DEFESA DE UM PROGRAMA NACIONAL DE COMBATE AO EXCESSO DE BUROCRACIA, QUE AFETA DIVERSOS SETORES DA VIDA NACIONAL.

Autor
Carlos Patrocínio (PFL - Partido da Frente Liberal/TO)
Nome completo: Carlos do Patrocinio Silveira
Casa
Senado Federal
Tipo
Discurso
Resumo por assunto
ADMINISTRAÇÃO PUBLICA.:
  • DEFESA DE UM PROGRAMA NACIONAL DE COMBATE AO EXCESSO DE BUROCRACIA, QUE AFETA DIVERSOS SETORES DA VIDA NACIONAL.
Aparteantes
Lúdio Coelho.
Publicação
Publicação no DSF de 16/03/1999 - Página 5387
Assunto
Outros > ADMINISTRAÇÃO PUBLICA.
Indexação
  • ANALISE, CRITICA, EXCESSO, BUROCRACIA, ADMINISTRAÇÃO PUBLICA, PREJUIZO, SETOR, SOCIEDADE, PAIS.
  • COMENTARIO, ARTIGO DE IMPRENSA, JORNAL, O ESTADO DE S.PAULO, ESTADO DE SÃO PAULO (SP), EFEITO, BUROCRACIA, SETOR, INDUSTRIA, DEPOIMENTO, EMPRESARIO, RECLAMAÇÃO, PERDA, TEMPO, SERVIDOR, SOLUÇÃO, PROBLEMA, LEGISLAÇÃO, AUSENCIA, ESTABILIDADE.
  • DEFESA, PROGRAMA NACIONAL, COMBATE, EXCESSO, BUROCRACIA, VIABILIDADE, DESENVOLVIMENTO NACIONAL.

O SR. CARLOS PATROCÍNIO (PFL-TO. Pronuncia o seguinte discurso. Sem revisão do orador.) - Sr. Presidente, Srªs e Srs. Senadores, o assunto que me traz hoje à tribuna gira em torno de um problema que afeta, sem distinção, todos os brasileiros. Trata-se do excesso de burocracia que ainda inferniza o dia-a-dia de todos os segmentos da sociedade brasileira. Não há cidadão neste País que não tenha enfrentado, uma vez sequer, a espera em uma fila para conseguir um documento, um carimbo, uma assinatura.  

Lembro-me de uma matéria publicada pelo jornal O Estado de S. Paulo , um tempo atrás, sobre o impacto da burocracia no setor industrial brasileiro. Naquela ocasião, o Presidente do Sindicato das Micro e Pequenas Indústrias do Estado de São Paulo, Sr. Joseph Couri, contabilizava um dispêndio de 40% do total de horas trabalhadas nas empresas para tratar de questões burocráticas.  

Um exemplo da burocracia, segundo o Sr.
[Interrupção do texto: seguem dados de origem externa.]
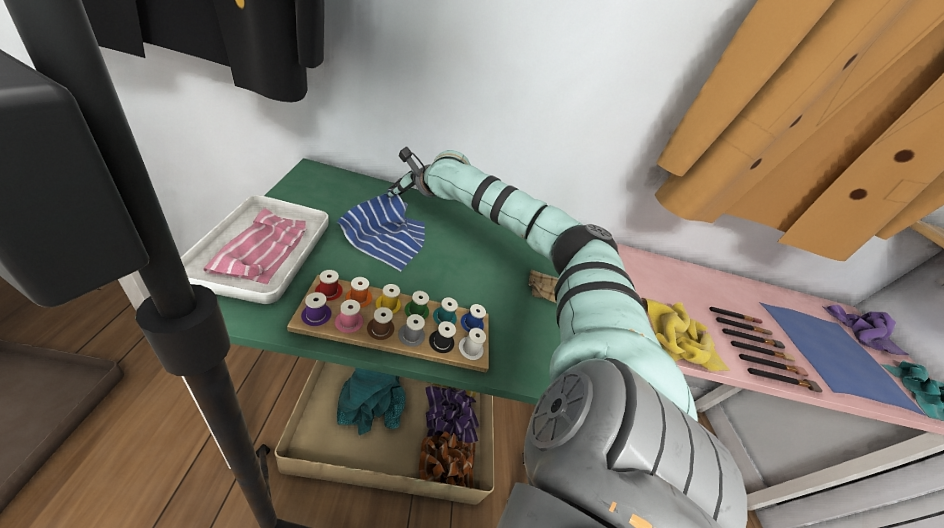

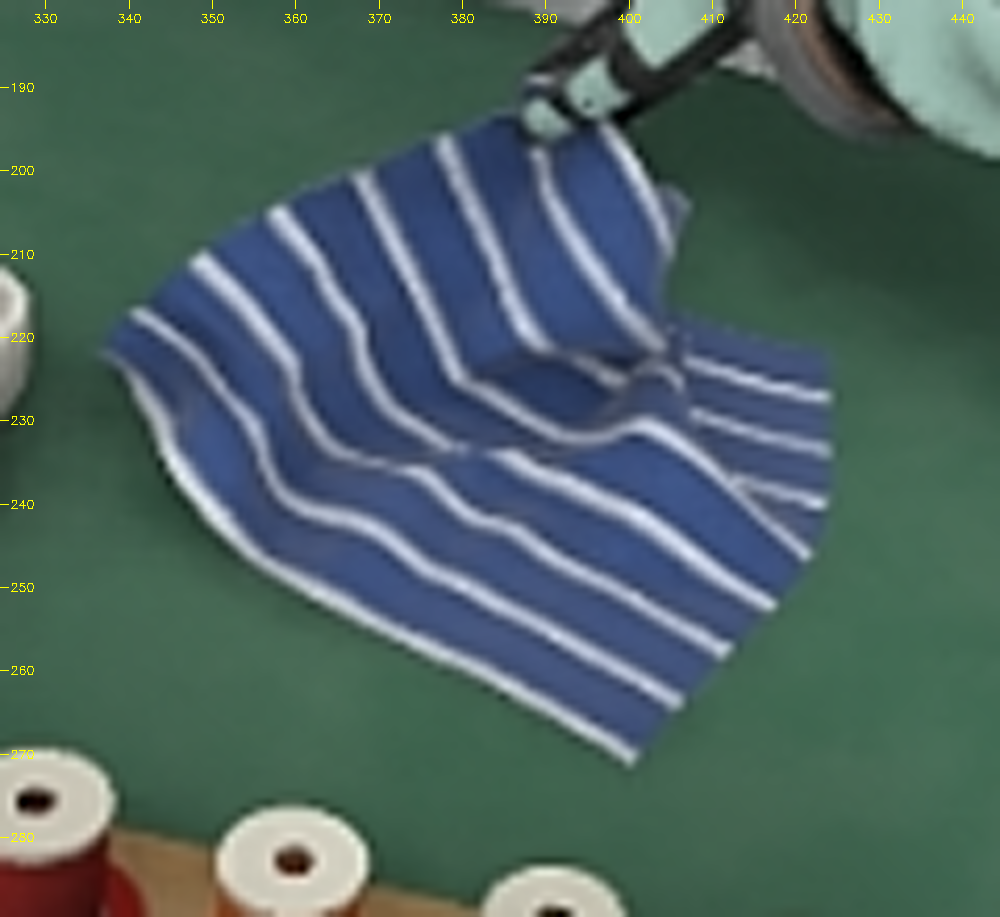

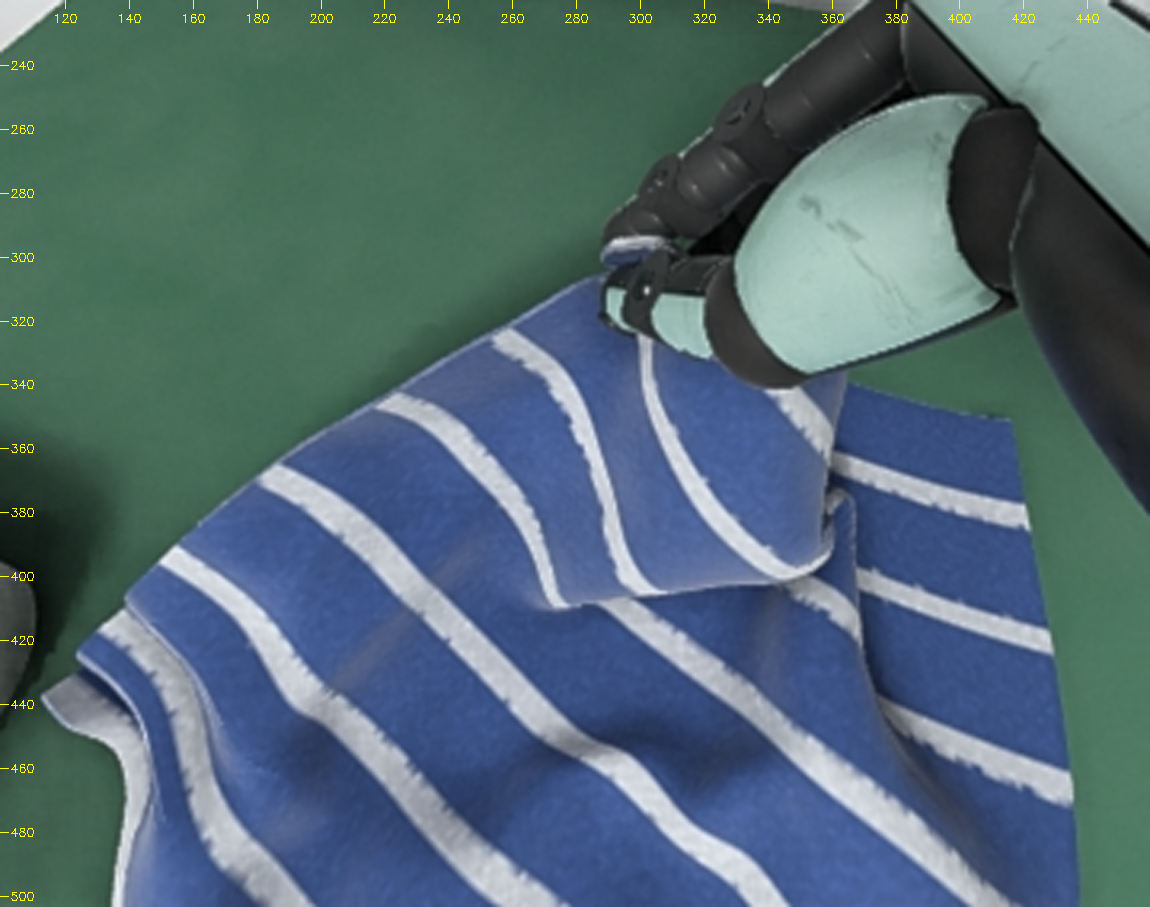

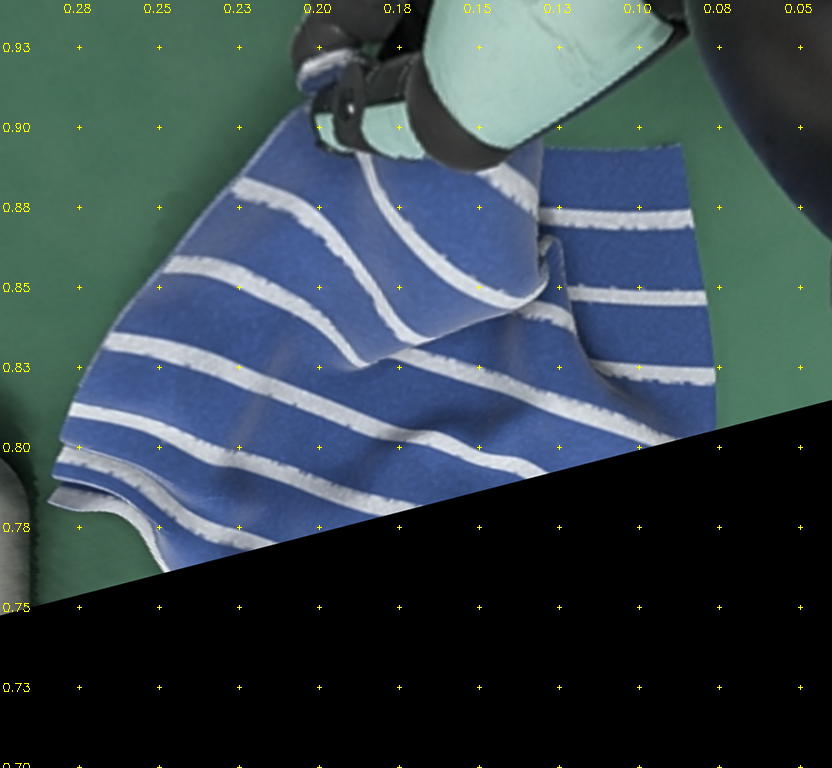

Couri, estava representado na revista IOB - Informações Objetivas , que, no ano de 1996, havia publicado nada menos que 3.800 páginas com alterações na legislação tributária brasileira.  

Há alguns anos, a Trevisan Consultores fez uma pesquisa entre as empresas para as quais presta assessoria, a fim de saber quantos funcionários de cada uma delas trabalhava exclusivamente para atender às exigências burocráticas do Governo. Chegou a números preocupantes. Em algumas empresas, 13% dos funcionários se ocupavam exclusivamente de cuidar de procedimentos impostos pelos Governos Federal, Estadual e Municipal.  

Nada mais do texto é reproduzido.